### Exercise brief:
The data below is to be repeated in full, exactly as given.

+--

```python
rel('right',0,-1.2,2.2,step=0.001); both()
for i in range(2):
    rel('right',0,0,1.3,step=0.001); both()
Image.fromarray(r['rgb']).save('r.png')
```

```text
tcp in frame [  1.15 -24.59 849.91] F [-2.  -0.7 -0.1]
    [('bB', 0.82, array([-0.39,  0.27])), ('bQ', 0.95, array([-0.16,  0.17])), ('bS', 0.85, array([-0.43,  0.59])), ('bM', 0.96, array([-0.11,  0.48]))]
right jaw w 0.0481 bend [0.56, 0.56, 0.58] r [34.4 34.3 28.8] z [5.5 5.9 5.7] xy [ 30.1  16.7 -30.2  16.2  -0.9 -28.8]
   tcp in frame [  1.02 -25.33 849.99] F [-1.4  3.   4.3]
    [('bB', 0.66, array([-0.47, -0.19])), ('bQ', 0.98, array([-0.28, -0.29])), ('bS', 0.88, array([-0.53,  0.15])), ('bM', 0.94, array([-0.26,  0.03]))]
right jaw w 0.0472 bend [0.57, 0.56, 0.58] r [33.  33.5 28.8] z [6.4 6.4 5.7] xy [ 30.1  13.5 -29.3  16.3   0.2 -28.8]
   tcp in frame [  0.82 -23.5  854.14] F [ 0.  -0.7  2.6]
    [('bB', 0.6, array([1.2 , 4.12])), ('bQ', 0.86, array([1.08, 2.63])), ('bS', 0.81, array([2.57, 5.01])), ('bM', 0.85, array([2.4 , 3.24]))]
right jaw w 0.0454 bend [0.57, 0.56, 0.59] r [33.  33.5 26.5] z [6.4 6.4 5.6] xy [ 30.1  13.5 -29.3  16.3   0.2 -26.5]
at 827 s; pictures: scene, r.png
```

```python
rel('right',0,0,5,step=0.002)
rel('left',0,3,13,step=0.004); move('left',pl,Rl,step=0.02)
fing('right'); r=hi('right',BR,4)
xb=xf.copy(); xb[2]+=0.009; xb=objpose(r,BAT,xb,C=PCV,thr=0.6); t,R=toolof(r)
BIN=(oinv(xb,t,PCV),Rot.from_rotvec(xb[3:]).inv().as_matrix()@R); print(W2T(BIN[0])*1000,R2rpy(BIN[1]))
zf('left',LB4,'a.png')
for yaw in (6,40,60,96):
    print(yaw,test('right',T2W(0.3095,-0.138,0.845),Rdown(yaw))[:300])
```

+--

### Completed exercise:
```python
rel('right',0,-1.2,2.2,step=0.001); both()
for i in range(2):
    rel('right',0,0,1.3,step=0.001); both()
Image.fromarray(r['rgb']).save('r.png')
```

```text
tcp in frame [  1.15 -24.59 849.91] F [-2.  -0.7 -0.1]
    [('bB', 0.82, array([-0.39,  0.27])), ('bQ', 0.95, array([-0.16,  0.17])), ('bS', 0.85, array([-0.43,  0.59])), ('bM', 0.96, array([-0.11,  0.48]))]
right jaw w 0.0481 bend [0.56, 0.56, 0.58] r [34.4 34.3 28.8] z [5.5 5.9 5.7] xy [ 30.1  16.7 -30.2  16.2  -0.9 -28.8]
   tcp in frame [  1.02 -25.33 849.99] F [-1.4  3.   4.3]
    [('bB', 0.66, array([-0.47, -0.19])), ('bQ', 0.98, array([-0.28, -0.29])), ('bS', 0.88, array([-0.53,  0.15])), ('bM', 0.94, array([-0.26,  0.03]))]
right jaw w 0.0472 bend [0.57, 0.56, 0.58] r [33.  33.5 28.8] z [6.4 6.4 5.7] xy [ 30.1  13.5 -29.3  16.3   0.2 -28.8]
   tcp in frame [  0.82 -23.5  854.14] F [ 0.  -0.7  2.6]
    [('bB', 0.6, array([1.2 , 4.12])), ('bQ', 0.86, array([1.08, 2.63])), ('bS', 0.81, array([2.57, 5.01])), ('bM', 0.85, array([2.4 , 3.24]))]
right jaw w 0.0454 bend [0.57, 0.56, 0.59] r [33.  33.5 26.5] z [6.4 6.4 5.6] xy [ 30.1  13.5 -29.3  16.3   0.2 -26.5]
at 827 s; pictures: scene, r.png
```

```python
rel('right',0,0,5,step=0.002)
rel('left',0,3,13,step=0.004); move('left',pl,Rl,step=0.02)
fing('right'); r=hi('right',BR,4)
xb=xf.copy(); xb[2]+=0.009; xb=objpose(r,BAT,xb,C=PCV,thr=0.6); t,R=toolof(r)
BIN=(oinv(xb,t,PCV),Rot.from_rotvec(xb[3:]).inv().as_matrix()@R); print(W2T(BIN[0])*1000,R2rpy(BIN[1]))
zf('left',LB4,'a.png')
for yaw in (6,40,60,96):
    print(yaw,test('right',T2W(0.3095,-0.138,0.845),Rdown(yaw))[:300])
```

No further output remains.